あなたのことならなんでも知ってる私が彼女になるべきだよね (ファミ通文庫)

ラノベ

というのを読んだ。

これは、

すごかった

引き込まれて一気に読んでしまった。

タイトルからして、「超天才な少女によるヤンデレ話」かな? と思ったのだが、当たっているようでもあり外れているようでもあり。

どこまで書いたらよいか、のガイドラインのために、とりあえず「あらすじ」を引用してみよう。
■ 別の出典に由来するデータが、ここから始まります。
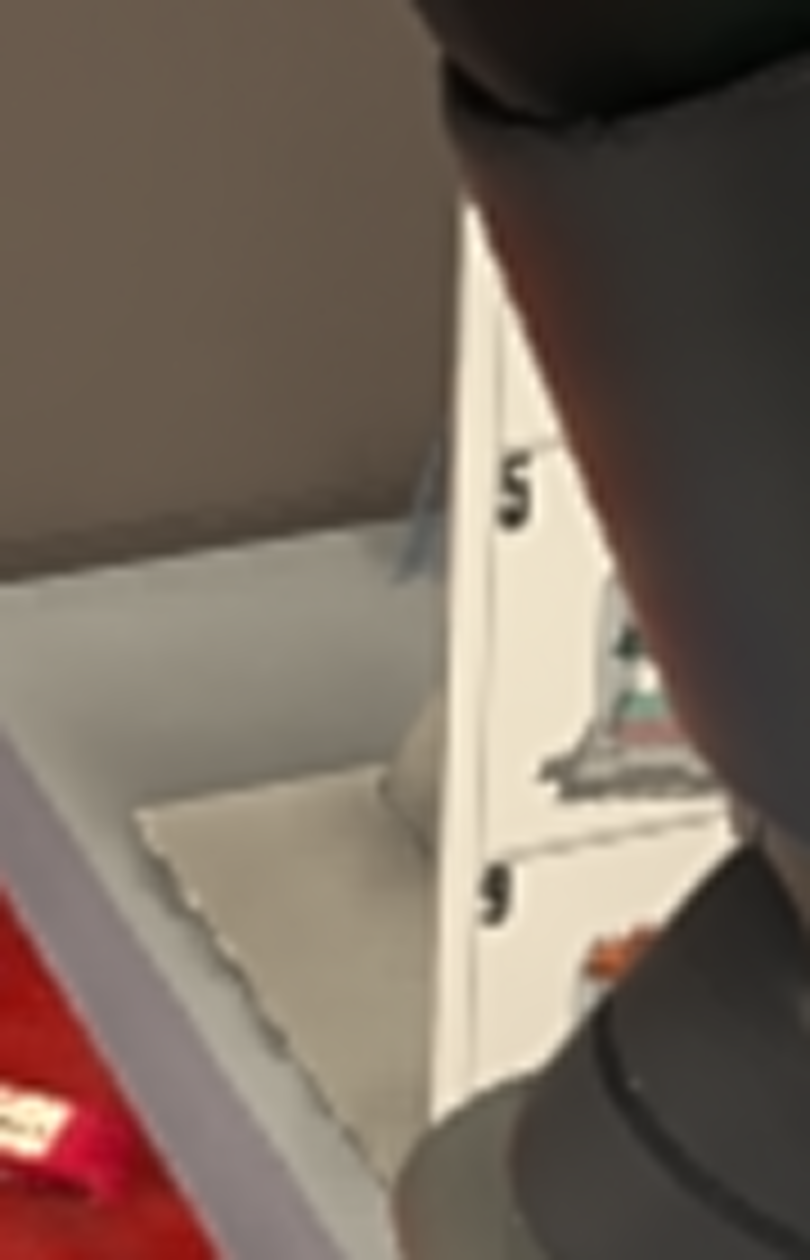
「好きな男の子の心拍に合わせてスマホが震えるの最高」
全国模試1位、高校生ながらその腕で荒稼ぎしている凄腕プログラマー。けど人間嫌いで誰とも喋らない久城紅は、隣の席の宮代空也が大好きだった。初めての感情に戸惑う紅は、その高い技術で空也の情報を集めることが趣味になっていた。集めた情報をもとに十日に一回、空也に話しかけるせつない日々。しかし空也は“人の感情が色で見える”という特殊能力の持ち主で、紅のひそかな好意に気づいており――! 気持ちが言えないハイスぺ女子×恋に不信な特殊能力男子のすれ違いラブコメ!


主人公の宮代みやしろ空也くうやは画家である。高校生ながら依頼をうけて絵を描いている。肉体が弱く、命を削るかのようにして絵を描く。

その空也君は「赤色」が、とある事情で使えない。彼は「赤色」を使わずに絵を描く。それを見た人は言い知れぬ感動を覚え、ときには涙したりもする。だが彼は「赤色」を使えなくなったあたりから、「他人の感情が色で見える」ようになった。

彼は「赤」を恐れる。そして、感情の中でも彼に見える「赤色」は「愛情」を意味する。つまり彼は「愛情」を恐れるのだ。

ヒロインは二人いる。「あらすじ」に出てきた九条くじょうくれない、そして空也の幼馴染(年下)の吾道あどう翠香すいか

表紙からして九条さんがメイン・ヒロインに見えるし、事実、序盤は九条さん視点で話が進む。しかし、読み進むにつれて妙なことに気がつく。

それは翠香の「異常なまでの心配性」だ。彼女は、全身全霊をかけて空也を守ろうとする。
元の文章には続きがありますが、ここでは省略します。